Outro destaque foi o papel da colaboração entre instituições acadêmicas, centros de pesquisa, startups e parceiros tecnológicos. Ao longo de suas diferentes fases, o programa envolveu pesquisadores de instituições como UFF, UFPA, UFRGS, Unicamp, UFRJ, UnB, Unisinos, UFPE, UFPB, UFCG e UFG, além da participação de startups e parceiros industriais.  

Coordenado pela RNP e executado em parceria com CPQD, Instituto Eldorado e Inatel, o OpenRAN@Brasil é uma iniciativa apoiada pelo Ministério da Ciência, Tecnologia e Inovação (MCTI), que busca consolidar um ambiente nacional de pesquisa, desenvolvimento e experimentação em redes abertas e desagregadas.  

Ao final da sessão, os participantes reforçaram que a evolução do programa passa não apenas pelo desenvolvimento tecnológico, mas também pela criação de um ecossistema sustentável de inovação. Nesse contexto, a expansão do testbed surge como um passo essencial para aproximar a pesquisa da aplicação prática, ampliar oportunidades de experimentação e acelerar a adoção de soluções Open RAN no Brasil. 

Assista à gravação da sessão (começa em 5:22:17): 

O programa também teve um estande de demonstração no WRNP 2026 nos dias 25 e 26/5.  

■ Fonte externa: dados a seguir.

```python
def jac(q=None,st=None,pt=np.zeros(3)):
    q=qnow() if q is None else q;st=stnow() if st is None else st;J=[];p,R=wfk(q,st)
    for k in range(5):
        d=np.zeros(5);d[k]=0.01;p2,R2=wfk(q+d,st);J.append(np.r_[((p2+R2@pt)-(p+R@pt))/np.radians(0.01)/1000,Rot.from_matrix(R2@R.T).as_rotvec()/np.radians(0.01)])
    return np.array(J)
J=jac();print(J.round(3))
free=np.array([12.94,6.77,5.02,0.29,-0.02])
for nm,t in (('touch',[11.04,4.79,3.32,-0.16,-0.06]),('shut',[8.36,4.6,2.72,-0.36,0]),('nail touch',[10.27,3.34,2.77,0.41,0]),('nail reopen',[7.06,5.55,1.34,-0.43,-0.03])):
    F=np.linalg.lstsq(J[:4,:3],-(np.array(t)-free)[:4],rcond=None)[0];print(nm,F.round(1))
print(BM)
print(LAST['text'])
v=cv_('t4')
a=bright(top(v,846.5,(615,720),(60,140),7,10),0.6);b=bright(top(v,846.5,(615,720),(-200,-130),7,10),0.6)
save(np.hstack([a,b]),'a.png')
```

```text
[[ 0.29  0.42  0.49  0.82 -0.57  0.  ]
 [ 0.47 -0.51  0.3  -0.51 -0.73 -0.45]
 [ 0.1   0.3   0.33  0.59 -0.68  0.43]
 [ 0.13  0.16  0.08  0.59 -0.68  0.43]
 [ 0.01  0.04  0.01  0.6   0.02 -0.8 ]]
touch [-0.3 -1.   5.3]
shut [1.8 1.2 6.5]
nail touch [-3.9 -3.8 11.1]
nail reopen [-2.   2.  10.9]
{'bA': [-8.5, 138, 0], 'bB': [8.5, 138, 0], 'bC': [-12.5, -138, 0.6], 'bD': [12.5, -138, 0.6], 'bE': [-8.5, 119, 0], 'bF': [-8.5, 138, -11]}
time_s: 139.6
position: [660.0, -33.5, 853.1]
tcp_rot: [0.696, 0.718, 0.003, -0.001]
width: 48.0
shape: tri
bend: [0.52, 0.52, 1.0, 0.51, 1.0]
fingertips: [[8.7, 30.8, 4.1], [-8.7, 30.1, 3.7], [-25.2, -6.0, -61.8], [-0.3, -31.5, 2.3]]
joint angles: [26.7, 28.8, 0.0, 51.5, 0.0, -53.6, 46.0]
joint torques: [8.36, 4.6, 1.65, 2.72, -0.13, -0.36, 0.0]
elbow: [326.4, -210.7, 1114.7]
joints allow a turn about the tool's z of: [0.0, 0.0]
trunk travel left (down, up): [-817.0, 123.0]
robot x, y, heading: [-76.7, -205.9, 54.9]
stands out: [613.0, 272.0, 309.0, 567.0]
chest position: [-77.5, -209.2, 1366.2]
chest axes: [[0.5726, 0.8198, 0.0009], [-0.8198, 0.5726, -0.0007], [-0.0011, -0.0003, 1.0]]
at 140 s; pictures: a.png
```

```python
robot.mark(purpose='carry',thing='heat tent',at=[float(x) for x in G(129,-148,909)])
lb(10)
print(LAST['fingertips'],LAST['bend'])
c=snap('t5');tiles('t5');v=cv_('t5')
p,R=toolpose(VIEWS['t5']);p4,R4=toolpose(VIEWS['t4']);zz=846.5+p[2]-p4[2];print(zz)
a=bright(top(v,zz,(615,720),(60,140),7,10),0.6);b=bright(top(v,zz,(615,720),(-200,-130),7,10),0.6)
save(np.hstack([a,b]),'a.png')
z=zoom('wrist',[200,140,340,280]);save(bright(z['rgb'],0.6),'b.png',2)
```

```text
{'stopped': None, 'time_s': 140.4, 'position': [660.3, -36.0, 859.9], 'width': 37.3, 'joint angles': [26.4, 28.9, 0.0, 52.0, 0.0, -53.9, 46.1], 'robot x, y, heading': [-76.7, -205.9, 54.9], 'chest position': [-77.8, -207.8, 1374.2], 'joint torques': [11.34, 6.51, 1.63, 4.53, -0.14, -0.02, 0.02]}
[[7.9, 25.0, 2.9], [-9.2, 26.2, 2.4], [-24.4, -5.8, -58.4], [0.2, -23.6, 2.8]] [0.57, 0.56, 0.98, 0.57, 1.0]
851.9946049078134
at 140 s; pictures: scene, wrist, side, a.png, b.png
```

Já no dia 27/5, na Trilha da Indústria do SBRC 2026, o painel “Testbed OpenRAN como Plataforma de Desenvolvimento Tecnológico para a Indústria” debateu o uso de testbeds OpenRAN como catalisadores de inovação no ecossistema brasileiro de telecomunicações, com foco na aproximação entre academia e indústria e na validação de soluções em ambientes reais. Participaram Marcel Moura (Ring Zero Networks), Luciane Calabria (Pix Force) e Gaspare Bruno (Anlix)  – representantes de startups que participaram do programa OpenRAN@Brasil – e Lucas Bondan, coordenador de P&D da RNP, Rafael Valle, gerente de inovação tecnológica da RNP, e Ana Georgia Barbosa, coordenadora de inovação tecnológica da RNP.  

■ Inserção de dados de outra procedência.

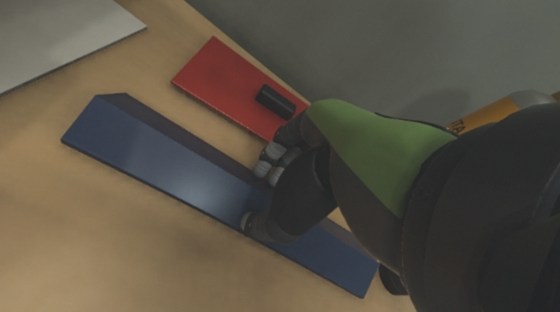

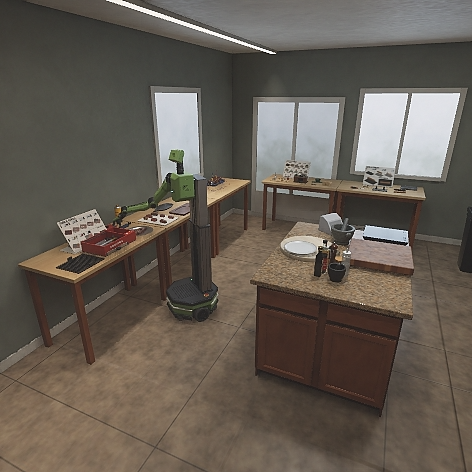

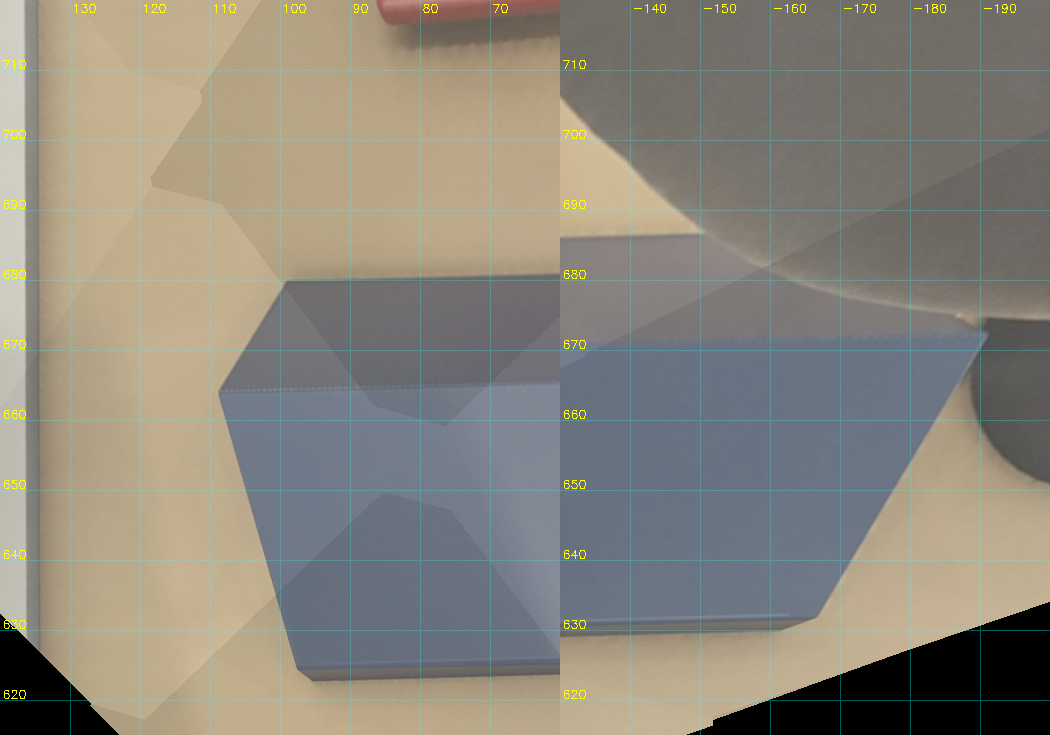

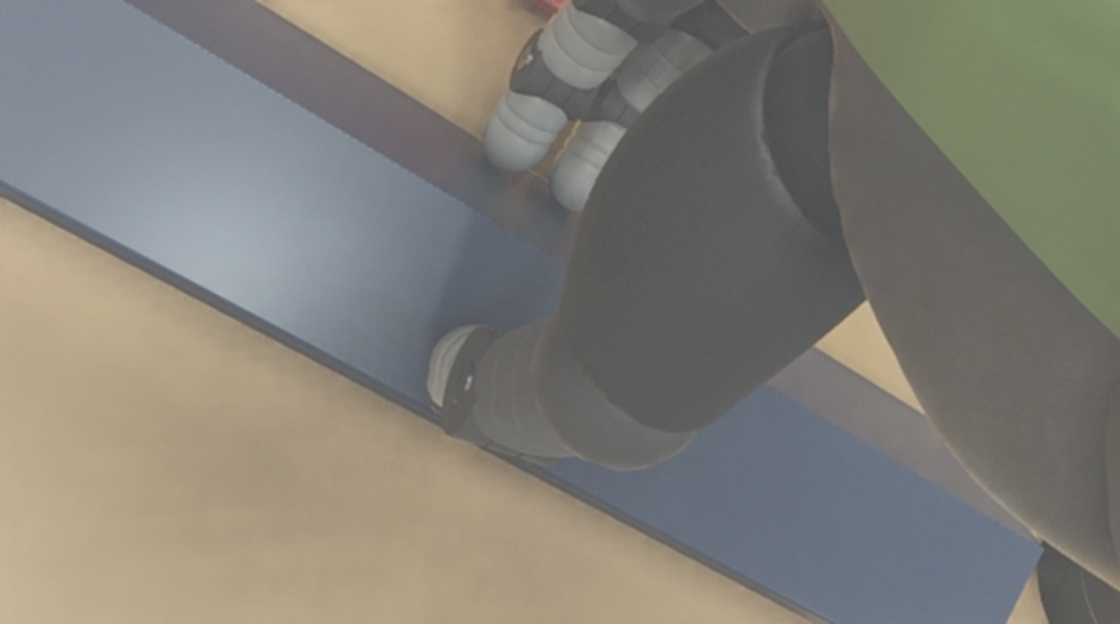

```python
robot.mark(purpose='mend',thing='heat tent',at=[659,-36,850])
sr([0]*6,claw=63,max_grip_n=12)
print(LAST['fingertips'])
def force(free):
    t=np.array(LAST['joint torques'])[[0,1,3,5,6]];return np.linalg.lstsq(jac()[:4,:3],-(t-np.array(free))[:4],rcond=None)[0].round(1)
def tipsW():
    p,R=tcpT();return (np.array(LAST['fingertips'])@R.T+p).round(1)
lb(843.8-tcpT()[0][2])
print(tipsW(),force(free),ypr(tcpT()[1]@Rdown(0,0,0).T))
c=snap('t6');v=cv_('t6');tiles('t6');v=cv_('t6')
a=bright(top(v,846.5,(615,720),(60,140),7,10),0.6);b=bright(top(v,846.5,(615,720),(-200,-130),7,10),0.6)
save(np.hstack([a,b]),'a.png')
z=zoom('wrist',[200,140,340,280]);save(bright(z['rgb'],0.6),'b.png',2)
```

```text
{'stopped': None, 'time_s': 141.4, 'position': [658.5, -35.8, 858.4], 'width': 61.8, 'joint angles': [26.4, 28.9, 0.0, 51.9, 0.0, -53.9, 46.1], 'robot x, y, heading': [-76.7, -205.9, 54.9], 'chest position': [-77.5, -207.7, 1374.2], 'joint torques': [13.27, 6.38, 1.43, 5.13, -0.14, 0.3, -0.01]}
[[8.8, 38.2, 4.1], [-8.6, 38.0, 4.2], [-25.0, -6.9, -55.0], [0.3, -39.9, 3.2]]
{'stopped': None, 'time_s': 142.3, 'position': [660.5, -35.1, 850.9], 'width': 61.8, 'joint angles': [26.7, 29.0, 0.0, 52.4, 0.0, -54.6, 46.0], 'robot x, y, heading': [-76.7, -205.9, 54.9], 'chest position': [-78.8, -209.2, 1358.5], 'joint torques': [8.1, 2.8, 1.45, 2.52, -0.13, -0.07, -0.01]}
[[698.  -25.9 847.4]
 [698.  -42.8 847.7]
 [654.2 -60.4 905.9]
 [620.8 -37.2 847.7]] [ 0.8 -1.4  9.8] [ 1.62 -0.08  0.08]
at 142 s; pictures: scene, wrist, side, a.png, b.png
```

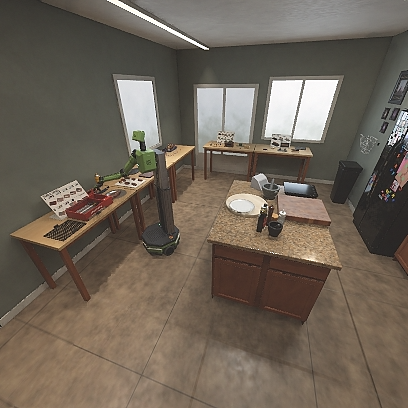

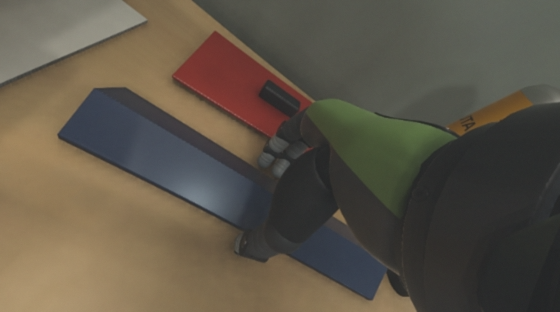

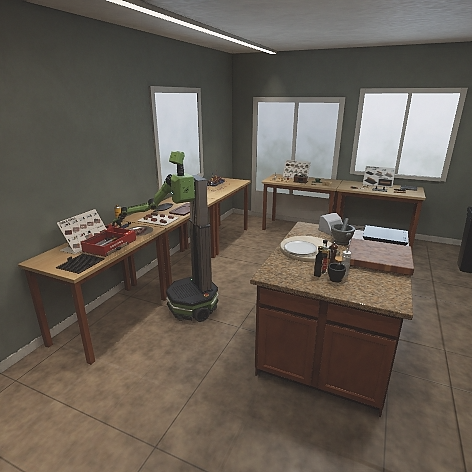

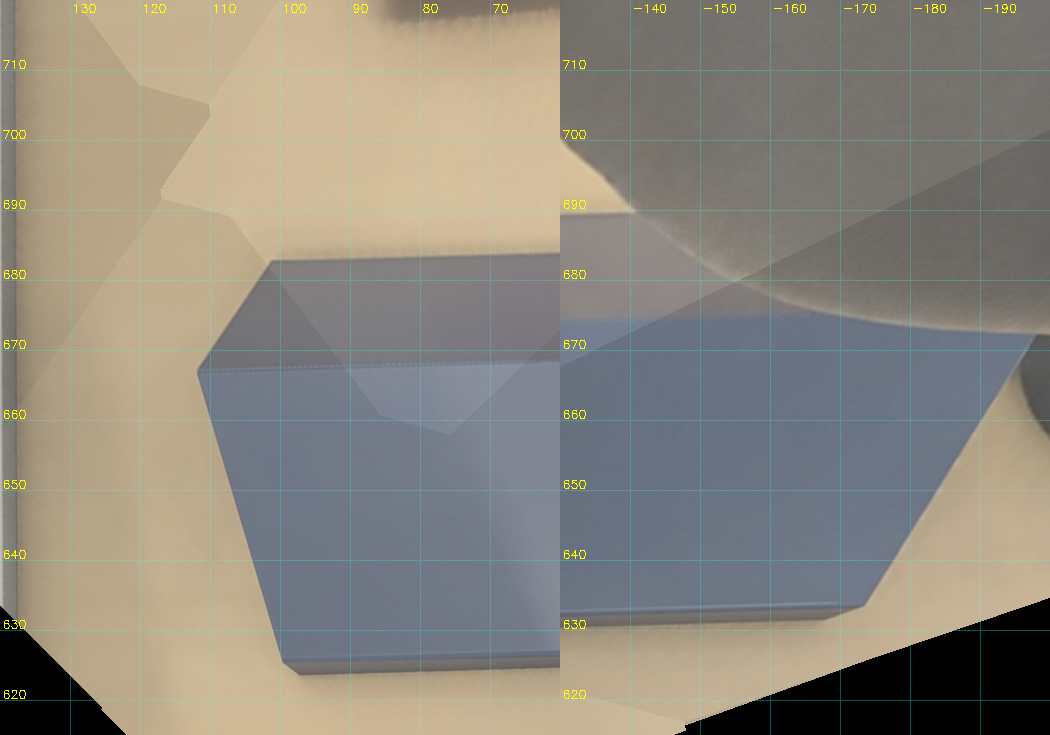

Também foi apresentado o artigo “Arquitetura e Métodos para Monitoramento e Análise de Desempenho em Redes Open RAN: Uma Implementação no Testbed OpenRAN@Brasil”, no WGRS – XXXI Workshop de Gerência e Operação de Redes e Serviços do SBRC 2016. O trabalho foi escrito por Janssen Martins (RNP), Murilo Silva (RNP), Maria Elenice Pedrosa (RNP), Ronikleyton Lima (RNP), Luan Rios (RNP), Gabriel Vassoler (RNP), Joaquim Ribeiro (RNP), Lucas Borges de Oliveira (RNP), Diego Abreu (RNP), Gustavo Hermínio de Araújo (RNP), Lucas Bondan (RNP), Roger Immich (UFRN) e Fernando Nazareno Nascimento Farias (RNP). O artigo está disponível nesse link.